I learned a new piece of sports slang this week: the janitor throw. That’s when a ballplayer throws the ball and he falls down in the process of throwing it. I don’t know where it came from. I was a janitor for a number of years at various different locations, include Wallace Elementary School. I honestly can’t imagine why they would call it that.
Perhaps the most famous janitor throw in history came when Willie Mays made that spectacular catch off Vic Wertz in the 1954 World Series. People who watched Willie regularly weren’t all that impressed with the catch. What impressed them was how Willie was able to slam on the brakes, pivot around, and make a throw –an accurate throw- to the infield.
I’ve found sports slang can be confusing at times. As an example, my mom was a big-time Diamondbacks fan late in her life. She could never understand what a “walk-off” home run was. So, I explained it was any home run that scored the winning run and ended the game. I could only explain it because I had to find out what it meant for myself.
Some slang makes sense. For example, I’ve heard of splashdown home runs. That’s a home run that lands in the water. It could be the swimming pool at Chase Field or McCovey Cove outside Oracle Park in San Francisco.
Sometimes, slang terms change meaning over time. Take the word “goat.” When I was growing up, being a goat in sports was a bad thing. This was the person you blamed for losing a game. Charlie Brown often lamented that he was never the hero, but always the goat.
When I heard some famous athletes being described as “the goat,” I felt bad and angry. Why were people saying these terrible things about them? Then, I started to realize the meaning of “goat” had changed. Now it was a good thing? Er . . . okay. I was confused.
My friend Brian Wedemeyer explained it to me. “GOAT” is an acronym for Greatest of All Time. So, the name that was once associated with a bad thing is now a good thing. The meaning has completely turned around.
Did you understand all that? Well, I hope one of us did.

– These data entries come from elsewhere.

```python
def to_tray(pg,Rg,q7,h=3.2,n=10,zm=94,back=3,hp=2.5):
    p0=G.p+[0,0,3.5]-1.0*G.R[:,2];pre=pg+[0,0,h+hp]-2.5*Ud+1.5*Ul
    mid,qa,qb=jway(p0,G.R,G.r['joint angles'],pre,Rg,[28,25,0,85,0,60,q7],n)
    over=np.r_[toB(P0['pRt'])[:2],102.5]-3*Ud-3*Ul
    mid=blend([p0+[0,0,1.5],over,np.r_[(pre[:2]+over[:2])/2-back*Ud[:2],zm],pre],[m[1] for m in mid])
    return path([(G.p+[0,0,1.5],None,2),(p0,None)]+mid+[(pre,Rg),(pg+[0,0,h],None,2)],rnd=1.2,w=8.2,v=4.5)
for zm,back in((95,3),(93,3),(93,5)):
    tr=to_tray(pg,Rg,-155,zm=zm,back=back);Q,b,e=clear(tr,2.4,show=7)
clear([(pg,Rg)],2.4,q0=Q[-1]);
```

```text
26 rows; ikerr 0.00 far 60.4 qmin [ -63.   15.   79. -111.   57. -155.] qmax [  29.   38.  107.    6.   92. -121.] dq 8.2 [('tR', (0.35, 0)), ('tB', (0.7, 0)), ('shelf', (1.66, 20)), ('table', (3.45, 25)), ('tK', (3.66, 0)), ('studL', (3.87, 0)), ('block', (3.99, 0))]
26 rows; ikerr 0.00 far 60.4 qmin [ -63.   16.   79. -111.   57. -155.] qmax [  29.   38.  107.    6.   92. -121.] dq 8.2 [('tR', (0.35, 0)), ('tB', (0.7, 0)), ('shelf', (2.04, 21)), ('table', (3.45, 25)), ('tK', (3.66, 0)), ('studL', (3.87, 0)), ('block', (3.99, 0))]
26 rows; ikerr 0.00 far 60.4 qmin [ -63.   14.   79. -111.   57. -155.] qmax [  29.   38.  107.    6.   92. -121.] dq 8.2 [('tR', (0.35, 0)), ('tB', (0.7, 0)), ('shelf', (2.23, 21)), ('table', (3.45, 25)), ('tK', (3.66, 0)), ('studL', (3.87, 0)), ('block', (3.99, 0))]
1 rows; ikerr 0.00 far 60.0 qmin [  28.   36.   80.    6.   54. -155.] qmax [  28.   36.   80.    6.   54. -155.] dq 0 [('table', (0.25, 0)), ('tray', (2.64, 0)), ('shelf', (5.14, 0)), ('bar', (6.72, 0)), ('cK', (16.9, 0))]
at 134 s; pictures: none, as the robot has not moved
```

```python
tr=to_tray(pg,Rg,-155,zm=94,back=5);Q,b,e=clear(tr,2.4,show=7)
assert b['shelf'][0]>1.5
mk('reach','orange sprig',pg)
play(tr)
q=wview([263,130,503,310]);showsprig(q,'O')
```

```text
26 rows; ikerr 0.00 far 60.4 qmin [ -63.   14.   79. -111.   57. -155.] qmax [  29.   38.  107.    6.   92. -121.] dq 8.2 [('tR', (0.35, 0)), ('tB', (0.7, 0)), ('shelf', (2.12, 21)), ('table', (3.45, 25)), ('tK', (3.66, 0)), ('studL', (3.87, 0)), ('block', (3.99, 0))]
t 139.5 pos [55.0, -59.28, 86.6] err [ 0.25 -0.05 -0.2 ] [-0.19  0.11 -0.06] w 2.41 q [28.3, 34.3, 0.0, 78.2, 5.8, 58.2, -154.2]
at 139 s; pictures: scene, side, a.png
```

I just there’s something similar in the word “bomb.” To this day, if you say someone “bombed,” or a movie is “a bomb,” it means it’s the worst. On the other hand, if you say someone or something is “Da Bomb,” that means it’s the best.
Trying to figure that one out was a real blast.

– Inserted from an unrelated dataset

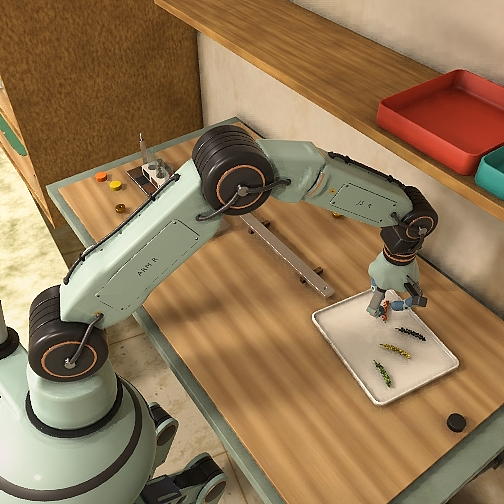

I’m reminded of an incident with one of baseball’s most colorful characters, Yogi Berra. A woman remarked to him that he looked cool.
“Thanks,” he replied. “You don’t look so hot yourself.”
That’s the trouble with slang. Looking cool is a good thing, while looking not so hot is a bad thing. If you take the words literally, they’re saying the same thing. However, because they’re part of slang, they have completely different meanings.
I can’t help but think Bud Abbott and Lou Costello would’ve had a great time using slang terms in something like their “Who’s on First” routine. The only problem is I would likely have no idea what they were talking about.
To use a slang term, I’d be in the dark. They’d need to throw a little light on it.